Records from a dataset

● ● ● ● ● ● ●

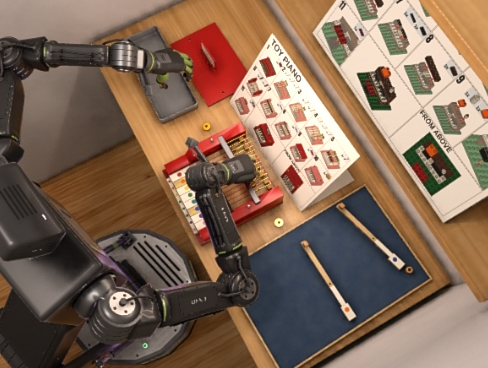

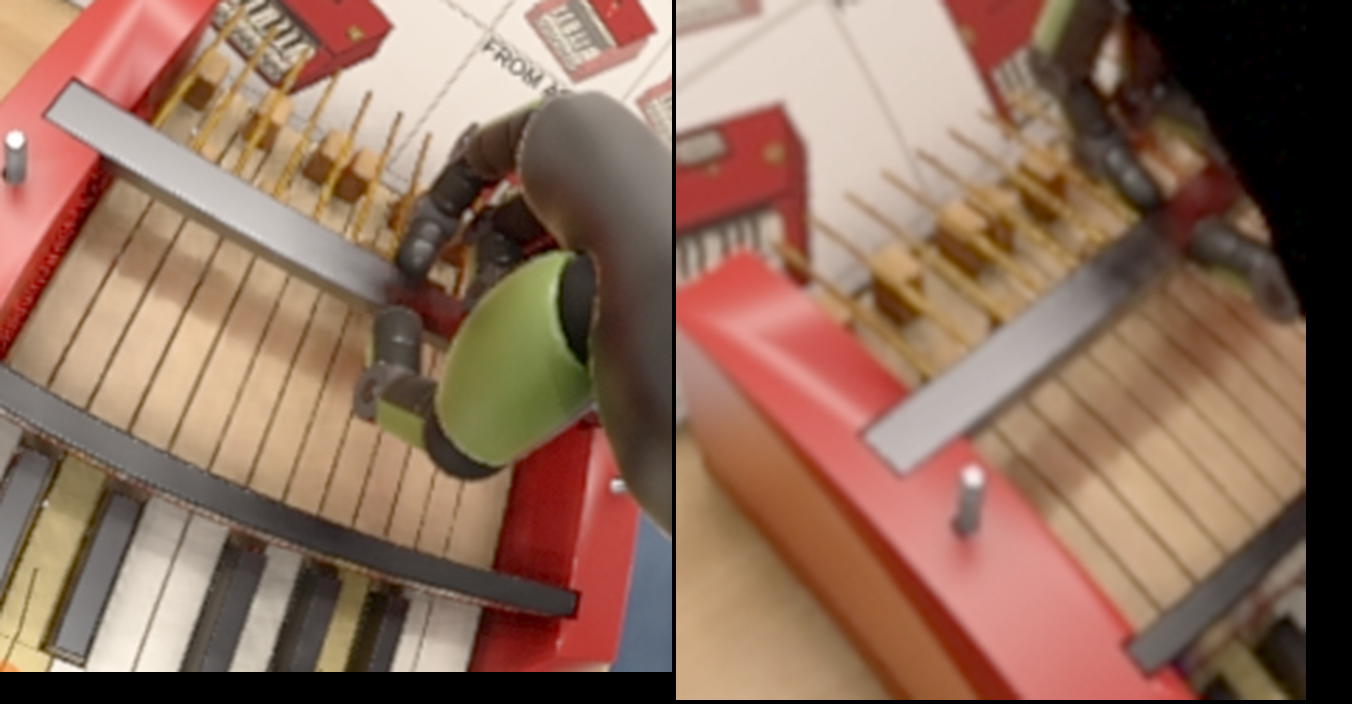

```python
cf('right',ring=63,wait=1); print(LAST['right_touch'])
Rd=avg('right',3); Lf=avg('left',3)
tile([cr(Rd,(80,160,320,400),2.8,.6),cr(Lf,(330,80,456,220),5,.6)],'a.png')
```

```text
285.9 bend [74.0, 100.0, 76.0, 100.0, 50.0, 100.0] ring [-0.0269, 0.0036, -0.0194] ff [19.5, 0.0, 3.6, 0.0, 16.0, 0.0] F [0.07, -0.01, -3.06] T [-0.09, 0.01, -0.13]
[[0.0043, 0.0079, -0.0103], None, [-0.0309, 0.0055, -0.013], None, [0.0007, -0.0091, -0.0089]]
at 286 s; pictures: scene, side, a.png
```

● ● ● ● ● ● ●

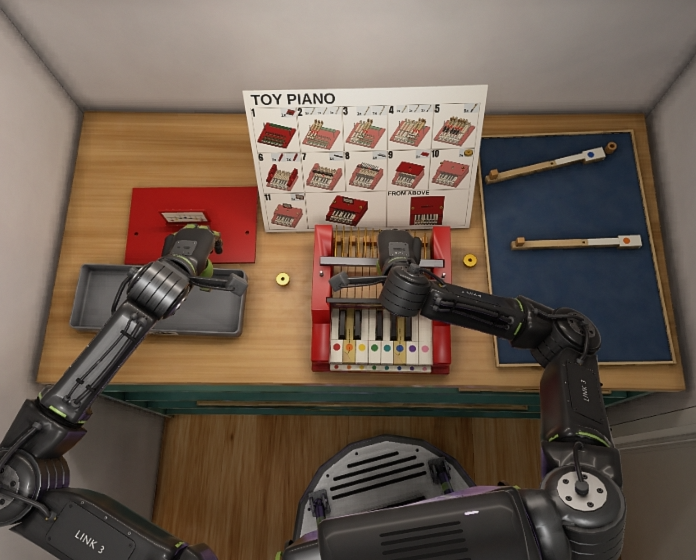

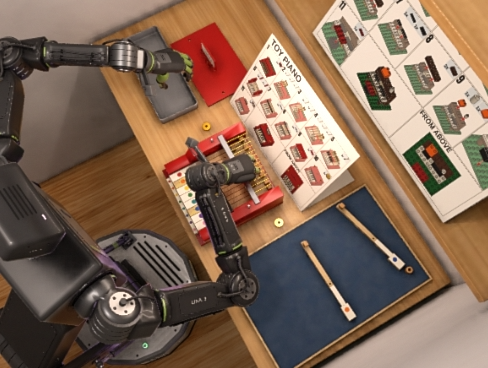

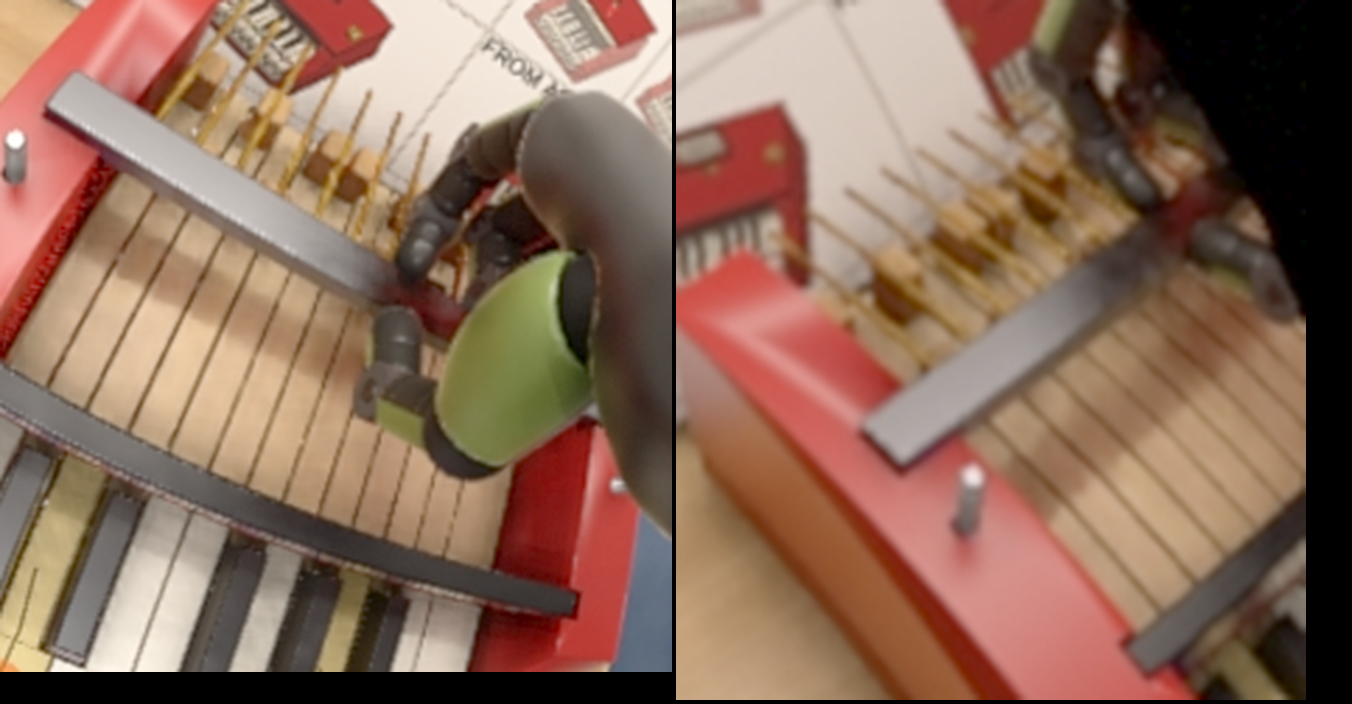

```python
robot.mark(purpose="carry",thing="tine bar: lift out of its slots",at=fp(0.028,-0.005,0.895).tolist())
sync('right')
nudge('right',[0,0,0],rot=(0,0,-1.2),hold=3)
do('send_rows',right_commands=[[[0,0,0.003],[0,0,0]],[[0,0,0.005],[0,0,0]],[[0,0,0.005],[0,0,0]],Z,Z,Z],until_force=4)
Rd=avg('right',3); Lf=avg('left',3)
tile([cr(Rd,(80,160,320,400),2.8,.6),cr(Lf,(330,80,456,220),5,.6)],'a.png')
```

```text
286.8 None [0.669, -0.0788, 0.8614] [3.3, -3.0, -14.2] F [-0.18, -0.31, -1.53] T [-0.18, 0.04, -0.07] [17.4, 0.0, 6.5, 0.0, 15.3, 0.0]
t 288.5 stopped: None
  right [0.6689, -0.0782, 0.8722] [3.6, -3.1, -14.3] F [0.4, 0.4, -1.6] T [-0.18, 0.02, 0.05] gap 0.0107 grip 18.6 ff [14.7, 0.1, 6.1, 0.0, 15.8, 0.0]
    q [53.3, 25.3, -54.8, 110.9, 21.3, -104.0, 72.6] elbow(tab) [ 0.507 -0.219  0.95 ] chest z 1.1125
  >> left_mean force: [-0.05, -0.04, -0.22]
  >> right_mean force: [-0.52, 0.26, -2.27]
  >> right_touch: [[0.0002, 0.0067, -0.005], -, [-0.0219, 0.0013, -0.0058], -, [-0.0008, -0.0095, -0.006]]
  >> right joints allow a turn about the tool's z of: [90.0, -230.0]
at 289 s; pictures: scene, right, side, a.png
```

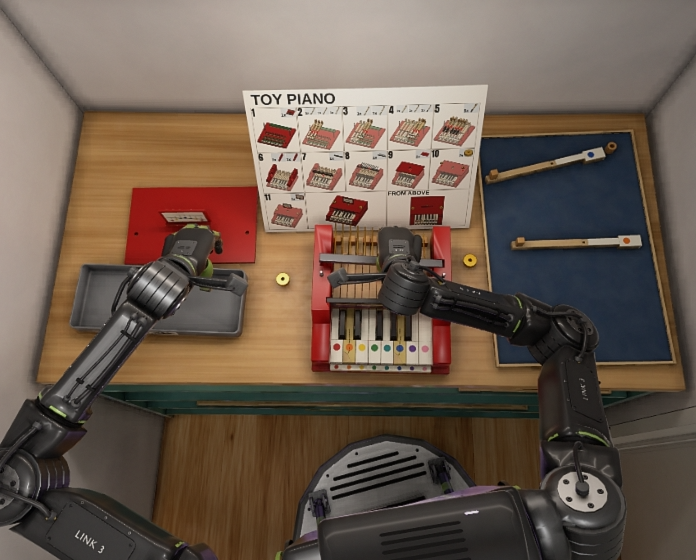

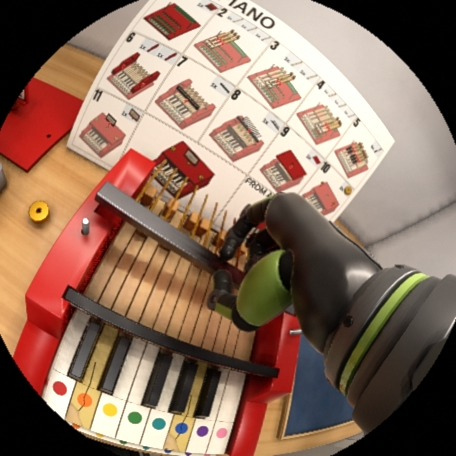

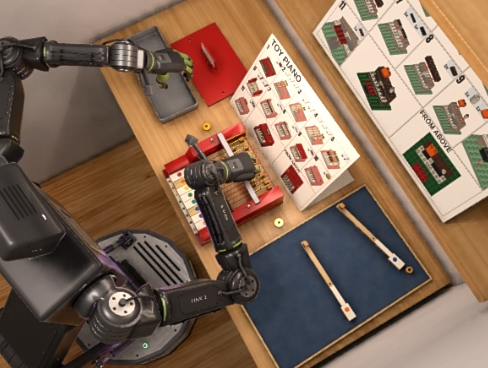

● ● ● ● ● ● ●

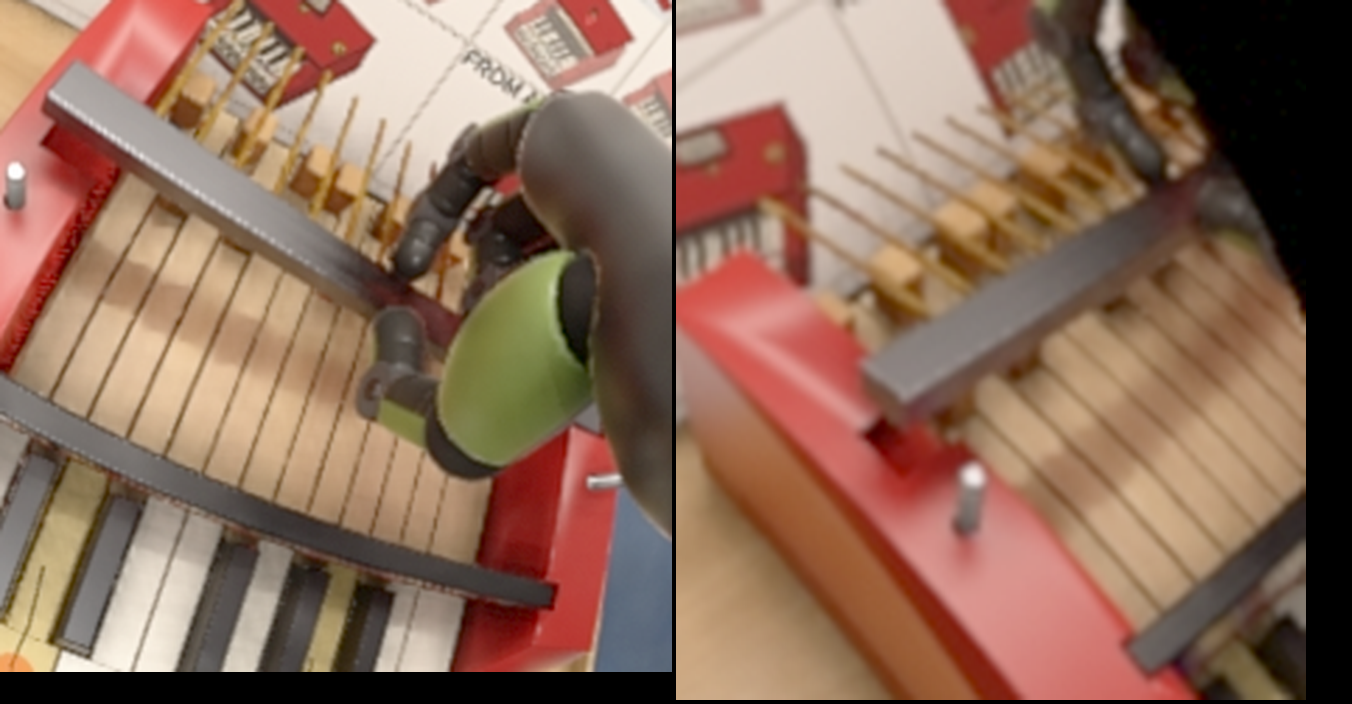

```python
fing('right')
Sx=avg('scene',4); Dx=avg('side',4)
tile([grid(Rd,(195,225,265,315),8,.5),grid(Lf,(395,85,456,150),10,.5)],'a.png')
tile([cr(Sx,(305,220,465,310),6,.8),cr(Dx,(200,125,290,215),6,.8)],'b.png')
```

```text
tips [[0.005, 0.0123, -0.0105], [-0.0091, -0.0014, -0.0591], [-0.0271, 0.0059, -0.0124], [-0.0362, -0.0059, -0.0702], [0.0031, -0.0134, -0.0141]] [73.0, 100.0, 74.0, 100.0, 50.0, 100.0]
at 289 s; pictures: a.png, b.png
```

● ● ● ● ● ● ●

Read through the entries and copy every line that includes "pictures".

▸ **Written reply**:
at 286 s; pictures: scene, side, a.png
at 289 s; pictures: scene, right, side, a.png
at 289 s; pictures: a.png, b.png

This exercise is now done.